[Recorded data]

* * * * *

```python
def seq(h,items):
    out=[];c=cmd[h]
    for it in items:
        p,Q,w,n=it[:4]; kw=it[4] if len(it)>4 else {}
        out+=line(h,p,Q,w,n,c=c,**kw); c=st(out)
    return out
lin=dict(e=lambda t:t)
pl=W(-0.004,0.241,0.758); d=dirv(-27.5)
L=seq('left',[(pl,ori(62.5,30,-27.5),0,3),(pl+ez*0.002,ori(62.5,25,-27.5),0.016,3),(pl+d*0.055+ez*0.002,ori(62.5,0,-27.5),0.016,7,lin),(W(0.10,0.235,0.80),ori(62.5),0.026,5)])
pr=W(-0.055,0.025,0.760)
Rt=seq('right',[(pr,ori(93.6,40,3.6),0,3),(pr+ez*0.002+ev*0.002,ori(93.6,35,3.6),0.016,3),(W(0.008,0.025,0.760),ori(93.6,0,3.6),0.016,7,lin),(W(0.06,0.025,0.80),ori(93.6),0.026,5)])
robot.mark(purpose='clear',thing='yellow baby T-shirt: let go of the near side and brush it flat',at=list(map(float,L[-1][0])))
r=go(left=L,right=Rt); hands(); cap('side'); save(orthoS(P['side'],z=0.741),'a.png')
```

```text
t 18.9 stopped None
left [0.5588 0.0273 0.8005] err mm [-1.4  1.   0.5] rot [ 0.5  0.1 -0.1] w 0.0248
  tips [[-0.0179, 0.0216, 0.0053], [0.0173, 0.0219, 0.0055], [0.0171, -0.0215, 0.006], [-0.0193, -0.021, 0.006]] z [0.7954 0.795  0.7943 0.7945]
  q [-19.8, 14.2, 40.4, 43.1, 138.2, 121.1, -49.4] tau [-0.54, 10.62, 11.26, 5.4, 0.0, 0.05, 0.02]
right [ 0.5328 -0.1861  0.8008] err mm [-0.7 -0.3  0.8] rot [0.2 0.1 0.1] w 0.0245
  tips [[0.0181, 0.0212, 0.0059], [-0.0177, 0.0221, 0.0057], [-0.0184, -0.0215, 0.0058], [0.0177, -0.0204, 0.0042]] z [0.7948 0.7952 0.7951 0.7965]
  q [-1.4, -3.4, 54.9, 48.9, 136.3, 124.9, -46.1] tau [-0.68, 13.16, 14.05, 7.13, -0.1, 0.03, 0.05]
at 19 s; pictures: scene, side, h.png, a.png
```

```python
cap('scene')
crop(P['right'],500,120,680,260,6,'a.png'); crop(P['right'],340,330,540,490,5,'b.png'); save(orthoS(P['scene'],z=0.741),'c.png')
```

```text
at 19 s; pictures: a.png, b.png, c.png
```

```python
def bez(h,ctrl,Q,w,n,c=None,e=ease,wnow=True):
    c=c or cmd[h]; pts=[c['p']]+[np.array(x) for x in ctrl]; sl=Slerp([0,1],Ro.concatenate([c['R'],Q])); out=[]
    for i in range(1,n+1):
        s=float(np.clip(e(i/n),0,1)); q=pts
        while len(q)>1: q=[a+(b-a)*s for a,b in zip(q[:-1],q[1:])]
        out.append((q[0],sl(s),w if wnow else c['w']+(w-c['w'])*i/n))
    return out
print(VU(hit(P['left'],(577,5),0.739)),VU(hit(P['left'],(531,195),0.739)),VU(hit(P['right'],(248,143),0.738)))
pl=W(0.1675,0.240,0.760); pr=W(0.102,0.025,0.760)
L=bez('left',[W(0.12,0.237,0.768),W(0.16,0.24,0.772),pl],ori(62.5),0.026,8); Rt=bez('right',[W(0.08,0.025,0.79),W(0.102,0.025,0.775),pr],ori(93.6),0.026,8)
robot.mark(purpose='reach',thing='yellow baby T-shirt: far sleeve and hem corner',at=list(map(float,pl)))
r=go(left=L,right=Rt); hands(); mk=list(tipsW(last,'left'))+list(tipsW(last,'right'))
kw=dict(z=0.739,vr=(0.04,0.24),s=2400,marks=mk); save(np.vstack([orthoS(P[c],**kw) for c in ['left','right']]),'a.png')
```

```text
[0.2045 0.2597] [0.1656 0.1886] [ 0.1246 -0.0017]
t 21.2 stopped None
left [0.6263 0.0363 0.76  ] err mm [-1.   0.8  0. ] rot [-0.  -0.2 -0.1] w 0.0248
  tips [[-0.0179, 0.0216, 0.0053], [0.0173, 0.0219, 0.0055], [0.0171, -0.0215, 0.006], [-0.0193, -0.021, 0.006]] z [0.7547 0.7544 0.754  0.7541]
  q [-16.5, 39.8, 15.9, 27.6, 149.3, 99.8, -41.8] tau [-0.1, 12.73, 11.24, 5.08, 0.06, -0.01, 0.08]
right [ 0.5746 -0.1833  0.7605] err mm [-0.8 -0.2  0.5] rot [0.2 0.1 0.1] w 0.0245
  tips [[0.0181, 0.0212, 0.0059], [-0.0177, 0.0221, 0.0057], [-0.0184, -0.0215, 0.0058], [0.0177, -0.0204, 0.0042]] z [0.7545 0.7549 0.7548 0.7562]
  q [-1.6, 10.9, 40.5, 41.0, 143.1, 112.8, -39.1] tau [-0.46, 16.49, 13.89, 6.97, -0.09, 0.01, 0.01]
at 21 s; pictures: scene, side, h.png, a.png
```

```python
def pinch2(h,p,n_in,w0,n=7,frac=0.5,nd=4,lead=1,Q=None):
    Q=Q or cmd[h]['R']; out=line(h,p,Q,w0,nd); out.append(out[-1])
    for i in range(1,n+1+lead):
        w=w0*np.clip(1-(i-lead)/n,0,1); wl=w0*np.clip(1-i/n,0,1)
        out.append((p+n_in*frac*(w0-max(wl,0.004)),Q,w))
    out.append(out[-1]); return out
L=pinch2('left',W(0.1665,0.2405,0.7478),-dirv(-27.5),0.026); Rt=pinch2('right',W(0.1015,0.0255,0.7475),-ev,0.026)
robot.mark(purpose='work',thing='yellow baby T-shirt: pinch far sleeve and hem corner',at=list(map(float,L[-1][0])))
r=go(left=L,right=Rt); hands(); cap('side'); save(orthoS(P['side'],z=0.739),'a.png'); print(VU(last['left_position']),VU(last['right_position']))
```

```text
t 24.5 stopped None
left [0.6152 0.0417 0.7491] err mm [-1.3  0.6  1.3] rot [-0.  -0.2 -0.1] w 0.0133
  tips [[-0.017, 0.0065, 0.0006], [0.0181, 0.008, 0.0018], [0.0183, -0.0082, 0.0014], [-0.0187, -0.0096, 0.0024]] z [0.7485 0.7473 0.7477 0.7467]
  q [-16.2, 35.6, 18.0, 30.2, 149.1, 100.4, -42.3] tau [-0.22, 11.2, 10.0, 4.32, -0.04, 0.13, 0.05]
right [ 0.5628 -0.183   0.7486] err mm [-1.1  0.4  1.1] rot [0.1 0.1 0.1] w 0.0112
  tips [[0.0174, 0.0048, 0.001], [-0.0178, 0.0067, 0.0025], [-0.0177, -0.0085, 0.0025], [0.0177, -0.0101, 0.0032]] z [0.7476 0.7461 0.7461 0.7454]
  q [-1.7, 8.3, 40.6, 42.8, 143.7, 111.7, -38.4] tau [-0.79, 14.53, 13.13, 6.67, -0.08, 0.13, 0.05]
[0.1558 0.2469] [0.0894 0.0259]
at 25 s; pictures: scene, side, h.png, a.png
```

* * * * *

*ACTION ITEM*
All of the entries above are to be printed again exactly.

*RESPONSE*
```python
def seq(h,items):
    out=[];c=cmd[h]
    for it in items:
        p,Q,w,n=it[:4]; kw=it[4] if len(it)>4 else {}
        out+=line(h,p,Q,w,n,c=c,**kw); c=st(out)
    return out
lin=dict(e=lambda t:t)
pl=W(-0.004,0.241,0.758); d=dirv(-27.5)
L=seq('left',[(pl,ori(62.5,30,-27.5),0,3),(pl+ez*0.002,ori(62.5,25,-27.5),0.016,3),(pl+d*0.055+ez*0.002,ori(62.5,0,-27.5),0.016,7,lin),(W(0.10,0.235,0.80),ori(62.5),0.026,5)])
pr=W(-0.055,0.025,0.760)
Rt=seq('right',[(pr,ori(93.6,40,3.6),0,3),(pr+ez*0.002+ev*0.002,ori(93.6,35,3.6),0.016,3),(W(0.008,0.025,0.760),ori(93.6,0,3.6),0.016,7,lin),(W(0.06,0.025,0.80),ori(93.6),0.026,5)])
robot.mark(purpose='clear',thing='yellow baby T-shirt: let go of the near side and brush it flat',at=list(map(float,L[-1][0])))
r=go(left=L,right=Rt); hands(); cap('side'); save(orthoS(P['side'],z=0.741),'a.png')
```

```text
t 18.9 stopped None
left [0.5588 0.0273 0.8005] err mm [-1.4  1.   0.5] rot [ 0.5  0.1 -0.1] w 0.0248
  tips [[-0.0179, 0.0216, 0.0053], [0.0173, 0.0219, 0.0055], [0.0171, -0.0215, 0.006], [-0.0193, -0.021, 0.006]] z [0.7954 0.795  0.7943 0.7945]
  q [-19.8, 14.2, 40.4, 43.1, 138.2, 121.1, -49.4] tau [-0.54, 10.62, 11.26, 5.4, 0.0, 0.05, 0.02]
right [ 0.5328 -0.1861  0.8008] err mm [-0.7 -0.3  0.8] rot [0.2 0.1 0.1] w 0.0245
  tips [[0.0181, 0.0212, 0.0059], [-0.0177, 0.0221, 0.0057], [-0.0184, -0.0215, 0.0058], [0.0177, -0.0204, 0.0042]] z [0.7948 0.7952 0.7951 0.7965]
  q [-1.4, -3.4, 54.9, 48.9, 136.3, 124.9, -46.1] tau [-0.68, 13.16, 14.05, 7.13, -0.1, 0.03, 0.05]
at 19 s; pictures: scene, side, h.png, a.png
```

```python
cap('scene')
crop(P['right'],500,120,680,260,6,'a.png'); crop(P['right'],340,330,540,490,5,'b.png'); save(orthoS(P['scene'],z=0.741),'c.png')
```

```text
at 19 s; pictures: a.png, b.png, c.png
```

```python
def bez(h,ctrl,Q,w,n,c=None,e=ease,wnow=True):
    c=c or cmd[h]; pts=[c['p']]+[np.array(x) for x in ctrl]; sl=Slerp([0,1],Ro.concatenate([c['R'],Q])); out=[]
    for i in range(1,n+1):
        s=float(np.clip(e(i/n),0,1)); q=pts
        while len(q)>1: q=[a+(b-a)*s for a,b in zip(q[:-1],q[1:])]
        out.append((q[0],sl(s),w if wnow else c['w']+(w-c['w'])*i/n))
    return out
print(VU(hit(P['left'],(577,5),0.739)),VU(hit(P['left'],(531,195),0.739)),VU(hit(P['right'],(248,143),0.738)))
pl=W(0.1675,0.240,0.760); pr=W(0.102,0.025,0.760)
L=bez('left',[W(0.12,0.237,0.768),W(0.16,0.24,0.772),pl],ori(62.5),0.026,8); Rt=bez('right',[W(0.08,0.025,0.79),W(0.102,0.025,0.775),pr],ori(93.6),0.026,8)
robot.mark(purpose='reach',thing='yellow baby T-shirt: far sleeve and hem corner',at=list(map(float,pl)))
r=go(left=L,right=Rt); hands(); mk=list(tipsW(last,'left'))+list(tipsW(last,'right'))
kw=dict(z=0.739,vr=(0.04,0.24),s=2400,marks=mk); save(np.vstack([orthoS(P[c],**kw) for c in ['left','right']]),'a.png')
```

```text
[0.2045 0.2597] [0.1656 0.1886] [ 0.1246 -0.0017]
t 21.2 stopped None
left [0.6263 0.0363 0.76  ] err mm [-1.   0.8  0. ] rot [-0.  -0.2 -0.1] w 0.0248
  tips [[-0.0179, 0.0216, 0.0053], [0.0173, 0.0219, 0.0055], [0.0171, -0.0215, 0.006], [-0.0193, -0.021, 0.006]] z [0.7547 0.7544 0.754  0.7541]
  q [-16.5, 39.8, 15.9, 27.6, 149.3, 99.8, -41.8] tau [-0.1, 12.73, 11.24, 5.08, 0.06, -0.01, 0.08]
right [ 0.5746 -0.1833  0.7605] err mm [-0.8 -0.2  0.5] rot [0.2 0.1 0.1] w 0.0245
  tips [[0.0181, 0.0212, 0.0059], [-0.0177, 0.0221, 0.0057], [-0.0184, -0.0215, 0.0058], [0.0177, -0.0204, 0.0042]] z [0.7545 0.7549 0.7548 0.7562]
  q [-1.6, 10.9, 40.5, 41.0, 143.1, 112.8, -39.1] tau [-0.46, 16.49, 13.89, 6.97, -0.09, 0.01, 0.01]
at 21 s; pictures: scene, side, h.png, a.png
```

```python
def pinch2(h,p,n_in,w0,n=7,frac=0.5,nd=4,lead=1,Q=None):
    Q=Q or cmd[h]['R']; out=line(h,p,Q,w0,nd); out.append(out[-1])
    for i in range(1,n+1+lead):
        w=w0*np.clip(1-(i-lead)/n,0,1); wl=w0*np.clip(1-i/n,0,1)
        out.append((p+n_in*frac*(w0-max(wl,0.004)),Q,w))
    out.append(out[-1]); return out
L=pinch2('left',W(0.1665,0.2405,0.7478),-dirv(-27.5),0.026); Rt=pinch2('right',W(0.1015,0.0255,0.7475),-ev,0.026)
robot.mark(purpose='work',thing='yellow baby T-shirt: pinch far sleeve and hem corner',at=list(map(float,L[-1][0])))
r=go(left=L,right=Rt); hands(); cap('side'); save(orthoS(P['side'],z=0.739),'a.png'); print(VU(last['left_position']),VU(last['right_position']))
```

```text
t 24.5 stopped None
left [0.6152 0.0417 0.7491] err mm [-1.3  0.6  1.3] rot [-0.  -0.2 -0.1] w 0.0133
  tips [[-0.017, 0.0065, 0.0006], [0.0181, 0.008, 0.0018], [0.0183, -0.0082, 0.0014], [-0.0187, -0.0096, 0.0024]] z [0.7485 0.7473 0.7477 0.7467]
  q [-16.2, 35.6, 18.0, 30.2, 149.1, 100.4, -42.3] tau [-0.22, 11.2, 10.0, 4.32, -0.04, 0.13, 0.05]
right [ 0.5628 -0.183   0.7486] err mm [-1.1  0.4  1.1] rot [0.1 0.1 0.1] w 0.0112
  tips [[0.0174, 0.0048, 0.001], [-0.0178, 0.0067, 0.0025], [-0.0177, -0.0085, 0.0025], [0.0177, -0.0101, 0.0032]] z [0.7476 0.7461 0.7461 0.7454]
  q [-1.7, 8.3, 40.6, 42.8, 143.7, 111.7, -38.4] tau [-0.79, 14.53, 13.13, 6.67, -0.08, 0.13, 0.05]
[0.1558 0.2469] [0.0894 0.0259]
at 25 s; pictures: scene, side, h.png, a.png
```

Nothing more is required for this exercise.